Fighting for fiber

Fighting for fiber


Caveman Bob forages for a diet largely made up of fresh fruits and vegetables. Sometimes, if he’s lucky, he eats meat. He doesn’t overthink it. Bob is full and happy.

Now, let’s say Caveman Bob finds himself in a modern grocery store.

Bob is not happy. Most of what he sees doesn’t look like food. It’s all in boxes or bags or processed into something unrecognizable.

As simple as this caveman may be, he’s one up on modern humans when it comes to nutrition.

A recent study led by researchers from Israel offers further evidence that we all should swap junk food for fiber-based goodies like fruits and vegetables.

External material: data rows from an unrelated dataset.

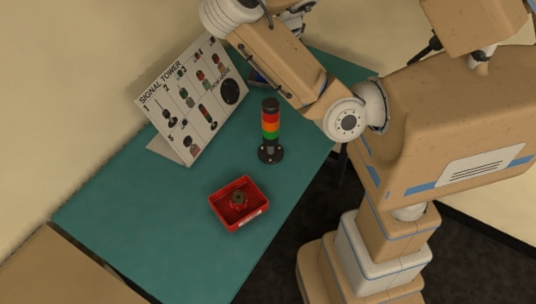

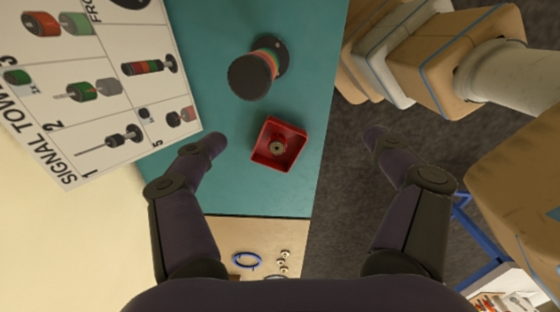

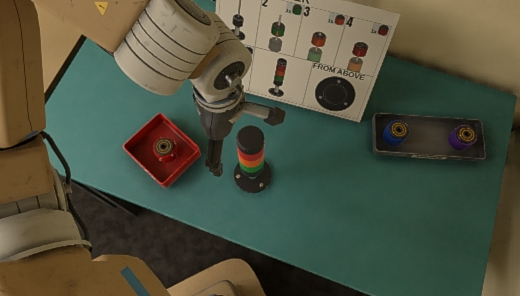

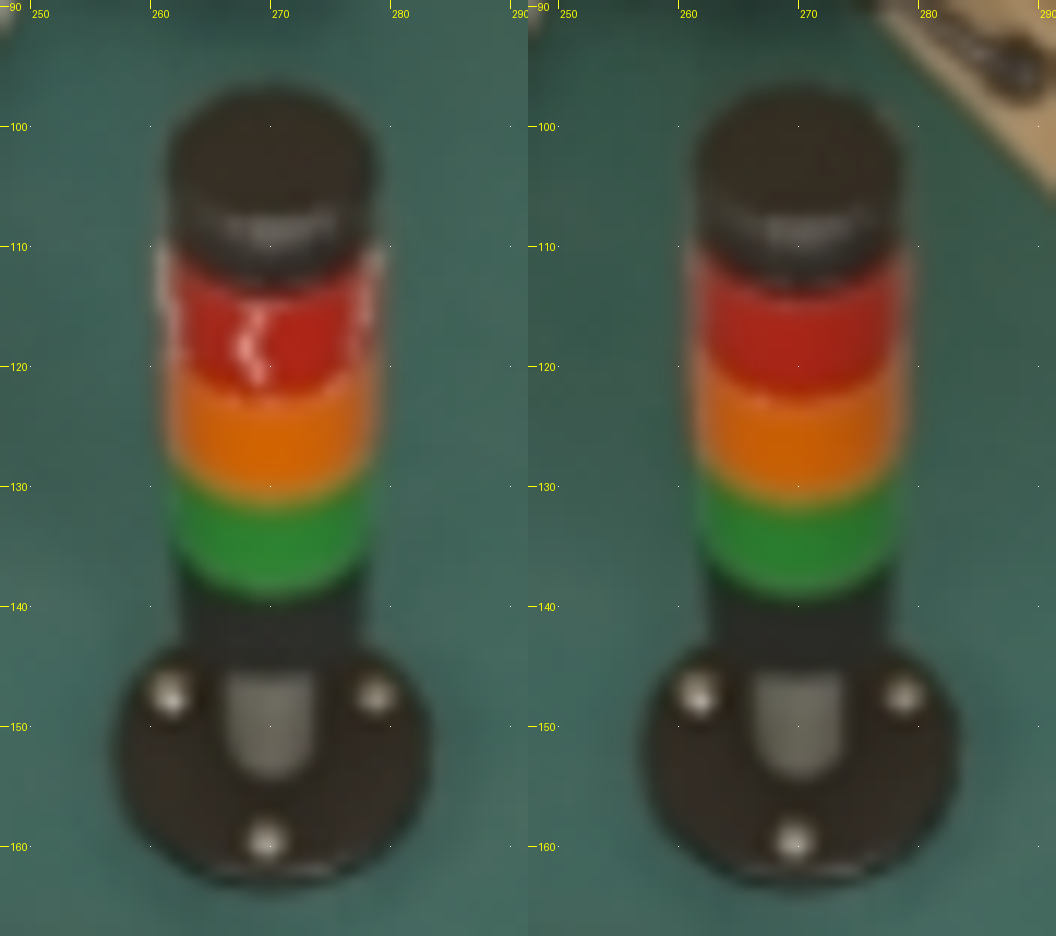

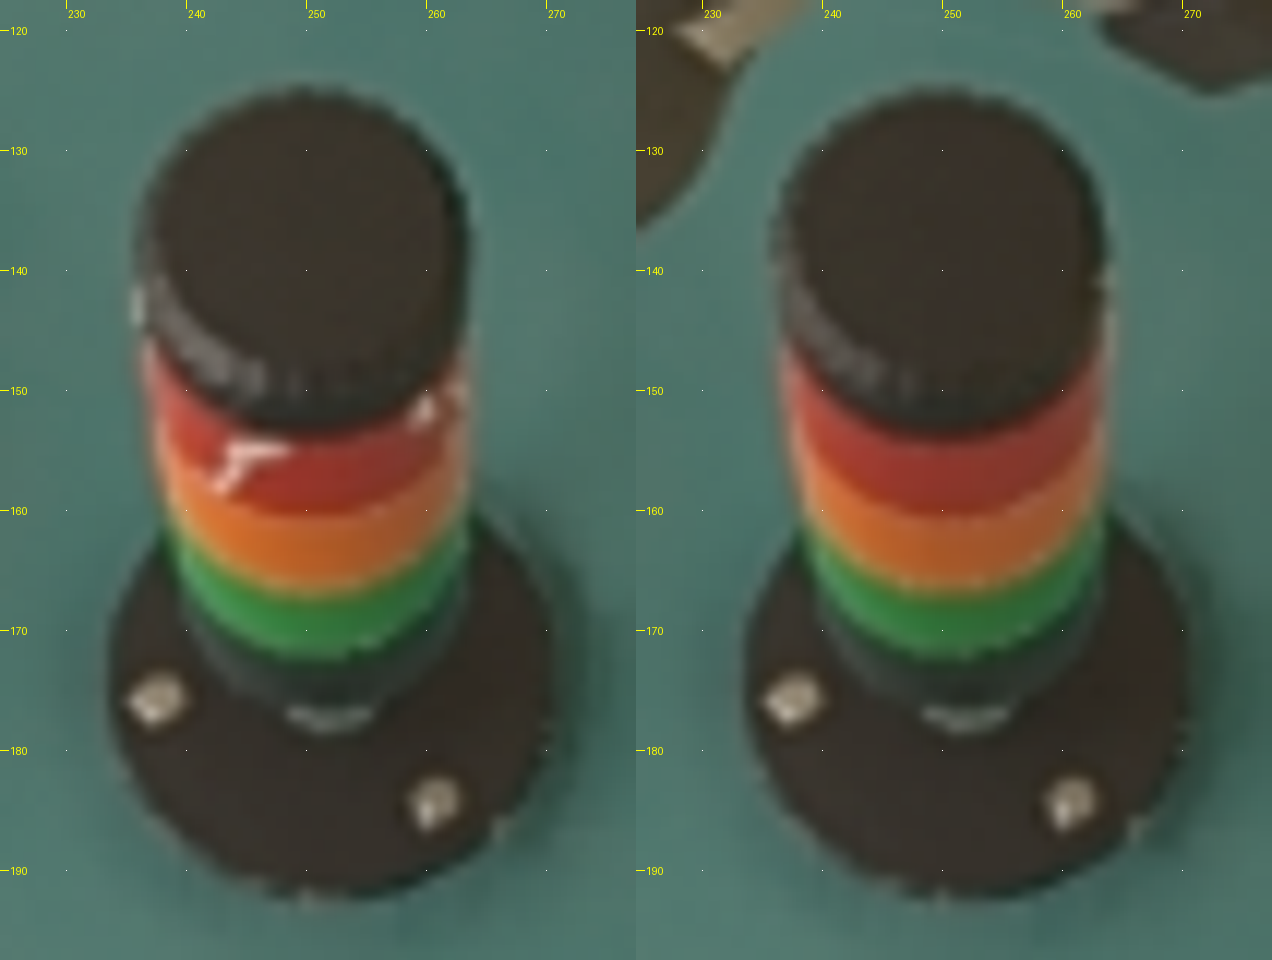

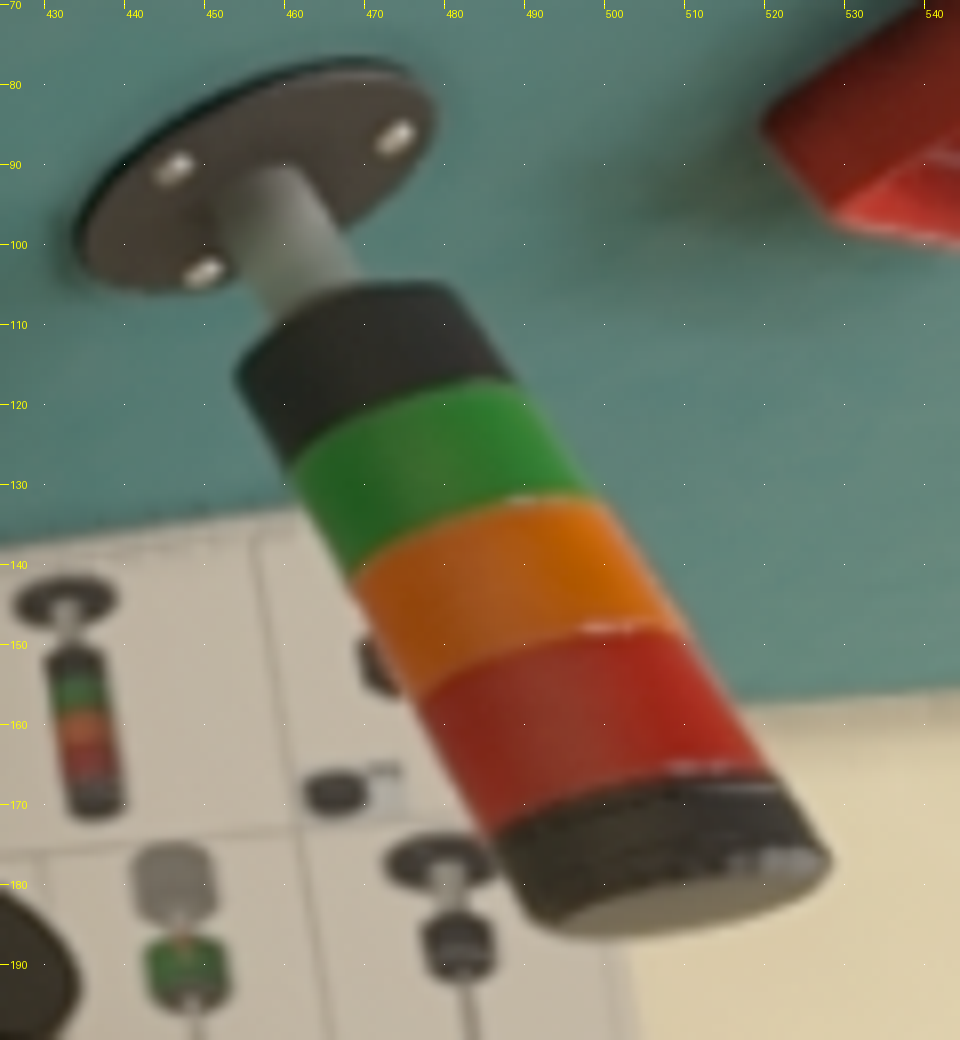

The study focused on a recently discovered but long-running key player in healthy intestinal flora — a bacteria known as ruminococcus [room-in-oh-cockus]. The microbe is key to breaking down the stringy cellulose that makes up fiber in the gut.

The researchers established that ruminococcus is more closely related to the ancestors of microbes found in modern cows, sheep and deer — also known as ruminants — than to the gut microbes of our own primate ancestors.

Thanks to dietary changes in industrialized societies, the microbe isn’t as abundant as it once was.

The bacteria still thrive in hunter-gatherer and rural societies but are absent or barely present in samples from people in industrialized cultures.

This is notable because fiber is key to healthy gut flora. With fewer healthy bacteria available to break fiber down, it can be tough to get the nutrients we need for a complete diet and balanced energy.

The answer is simple for those who would grab a bag of chips over a banana: Be like Bob. Eat more fiber.